Boulac - who has dedicated his career to "helping student-athletes adjust to college life" - seems to have been drawn to the "non-glamour" tasks. Unlike virtually all of his contemporaries, he even missed the recruiting grind (after shifting to the administrative chair), because he drew "true pleasure" while going out on the road and selling Notre Dame to the nation's top student-athletes.
He is particularly proud of his many Notre Dame players - such as Mike Oriard, Larry Williams and Dave Casper (to name only a few) - who have gone on to distinguish themselves in various walks of life. He also has been impressed by numerous student-athletes in recent years, most of them from sports other than his beloved football (although he considers recent tight end John Carlson "a superb young man"). Others who have made a profound impact on the ultimate ND sports fan include early-'90s volleyball player Jessica Fiebelkorn, recent softball catcher Jarrah Myers, and elite fencers such as Alicja Kryczalo, Patrick Ghattas and Mariel Zagunis.

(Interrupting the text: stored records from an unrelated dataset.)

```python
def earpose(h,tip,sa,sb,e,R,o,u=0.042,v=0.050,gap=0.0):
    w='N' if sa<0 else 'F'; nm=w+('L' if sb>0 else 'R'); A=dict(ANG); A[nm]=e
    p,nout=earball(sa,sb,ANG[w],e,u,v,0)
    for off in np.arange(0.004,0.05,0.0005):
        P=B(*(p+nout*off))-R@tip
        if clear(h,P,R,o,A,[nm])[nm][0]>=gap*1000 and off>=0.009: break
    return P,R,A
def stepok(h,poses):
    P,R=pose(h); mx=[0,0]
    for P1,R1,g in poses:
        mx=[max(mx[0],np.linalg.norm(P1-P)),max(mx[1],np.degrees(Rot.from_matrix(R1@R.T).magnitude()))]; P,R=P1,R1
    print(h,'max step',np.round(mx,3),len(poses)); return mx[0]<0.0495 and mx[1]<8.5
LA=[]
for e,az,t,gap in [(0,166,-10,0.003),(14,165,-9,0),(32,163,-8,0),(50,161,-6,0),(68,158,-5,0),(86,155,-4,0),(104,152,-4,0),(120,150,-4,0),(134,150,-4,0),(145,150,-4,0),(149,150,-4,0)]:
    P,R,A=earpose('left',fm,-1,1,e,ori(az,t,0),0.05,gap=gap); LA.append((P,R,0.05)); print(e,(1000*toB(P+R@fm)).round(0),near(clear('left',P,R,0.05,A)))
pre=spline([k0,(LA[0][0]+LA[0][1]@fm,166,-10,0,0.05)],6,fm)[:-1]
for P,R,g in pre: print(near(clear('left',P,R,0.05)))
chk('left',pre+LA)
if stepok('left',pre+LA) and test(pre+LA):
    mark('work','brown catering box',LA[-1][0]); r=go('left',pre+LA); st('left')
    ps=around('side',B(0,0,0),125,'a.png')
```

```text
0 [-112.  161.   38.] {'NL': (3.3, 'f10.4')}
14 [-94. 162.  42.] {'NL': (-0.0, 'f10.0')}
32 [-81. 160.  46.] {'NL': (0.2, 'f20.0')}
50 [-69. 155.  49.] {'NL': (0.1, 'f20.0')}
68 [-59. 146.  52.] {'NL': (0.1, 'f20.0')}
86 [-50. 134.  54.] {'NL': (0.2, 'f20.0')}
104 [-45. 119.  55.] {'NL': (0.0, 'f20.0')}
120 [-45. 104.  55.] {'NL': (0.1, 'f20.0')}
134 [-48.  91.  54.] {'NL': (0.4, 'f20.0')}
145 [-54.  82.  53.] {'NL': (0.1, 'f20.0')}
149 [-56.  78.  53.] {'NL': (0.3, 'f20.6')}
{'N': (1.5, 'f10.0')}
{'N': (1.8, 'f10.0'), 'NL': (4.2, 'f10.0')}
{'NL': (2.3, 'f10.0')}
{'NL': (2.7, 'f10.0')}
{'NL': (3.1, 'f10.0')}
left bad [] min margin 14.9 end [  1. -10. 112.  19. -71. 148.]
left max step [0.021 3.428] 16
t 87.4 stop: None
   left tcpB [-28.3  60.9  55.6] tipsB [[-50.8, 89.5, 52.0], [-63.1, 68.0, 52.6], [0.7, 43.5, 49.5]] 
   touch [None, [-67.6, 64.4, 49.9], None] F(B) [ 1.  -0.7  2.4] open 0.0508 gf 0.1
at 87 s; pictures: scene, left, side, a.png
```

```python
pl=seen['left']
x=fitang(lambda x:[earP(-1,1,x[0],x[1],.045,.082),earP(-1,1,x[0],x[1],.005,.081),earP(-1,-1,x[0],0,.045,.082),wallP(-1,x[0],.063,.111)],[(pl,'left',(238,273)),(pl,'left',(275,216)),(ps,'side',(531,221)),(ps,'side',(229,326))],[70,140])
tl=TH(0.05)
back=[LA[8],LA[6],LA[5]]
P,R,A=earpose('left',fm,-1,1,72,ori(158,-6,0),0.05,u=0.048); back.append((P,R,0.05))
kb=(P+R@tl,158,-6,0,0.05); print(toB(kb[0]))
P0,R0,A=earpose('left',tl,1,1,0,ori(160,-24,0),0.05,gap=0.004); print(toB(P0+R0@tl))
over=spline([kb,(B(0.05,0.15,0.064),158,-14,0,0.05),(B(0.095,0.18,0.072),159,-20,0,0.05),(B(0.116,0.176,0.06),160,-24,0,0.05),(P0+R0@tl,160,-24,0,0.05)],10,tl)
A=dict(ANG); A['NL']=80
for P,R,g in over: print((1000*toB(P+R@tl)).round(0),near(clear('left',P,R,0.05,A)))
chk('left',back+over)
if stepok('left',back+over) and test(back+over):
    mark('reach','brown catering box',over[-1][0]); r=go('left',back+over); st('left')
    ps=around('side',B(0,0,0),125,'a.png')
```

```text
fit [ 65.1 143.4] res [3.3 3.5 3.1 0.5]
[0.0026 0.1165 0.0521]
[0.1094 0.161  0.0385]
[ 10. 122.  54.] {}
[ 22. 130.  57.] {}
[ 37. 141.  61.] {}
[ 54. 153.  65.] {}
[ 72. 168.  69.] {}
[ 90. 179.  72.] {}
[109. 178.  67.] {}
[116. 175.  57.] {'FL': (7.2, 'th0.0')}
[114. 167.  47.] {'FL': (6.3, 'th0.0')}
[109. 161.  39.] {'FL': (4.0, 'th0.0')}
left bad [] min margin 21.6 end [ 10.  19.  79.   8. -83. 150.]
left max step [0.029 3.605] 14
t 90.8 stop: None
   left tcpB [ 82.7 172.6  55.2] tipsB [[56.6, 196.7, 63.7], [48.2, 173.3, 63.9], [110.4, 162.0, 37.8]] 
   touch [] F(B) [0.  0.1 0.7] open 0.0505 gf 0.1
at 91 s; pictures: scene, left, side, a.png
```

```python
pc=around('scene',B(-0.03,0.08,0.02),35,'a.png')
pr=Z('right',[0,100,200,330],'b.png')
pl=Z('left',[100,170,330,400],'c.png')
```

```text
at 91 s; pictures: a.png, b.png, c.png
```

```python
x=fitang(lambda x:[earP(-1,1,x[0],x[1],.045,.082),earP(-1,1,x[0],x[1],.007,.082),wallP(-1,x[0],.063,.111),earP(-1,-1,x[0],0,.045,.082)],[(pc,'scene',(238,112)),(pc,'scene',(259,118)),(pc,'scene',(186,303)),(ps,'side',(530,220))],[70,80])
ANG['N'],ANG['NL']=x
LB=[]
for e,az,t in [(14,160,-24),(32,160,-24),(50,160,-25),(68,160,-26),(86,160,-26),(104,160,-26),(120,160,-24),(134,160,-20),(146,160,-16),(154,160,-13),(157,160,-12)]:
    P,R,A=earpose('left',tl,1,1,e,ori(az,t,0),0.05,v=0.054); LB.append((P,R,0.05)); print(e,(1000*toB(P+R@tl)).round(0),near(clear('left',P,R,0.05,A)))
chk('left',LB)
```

Boulac's daughter Debbie summarize the thoughts of her sisters, and from so many others that have been positively impacted by her father over the years.
"I'm grateful for all Notre Dame has given our family and it was the best place to grow up," she says. "My parents raised us all to be good, hard-working and loyal people.
"If I could make just a portion of the contributions my father has made, I will count my life a success. My father is my hero and I loved watching him coach. I learned early on that it was a good thing when he yelled, because he knew you were better and he was going to help you be better. And that's all part of the caring he's felt for every Notre Dame athlete that's crossed his path."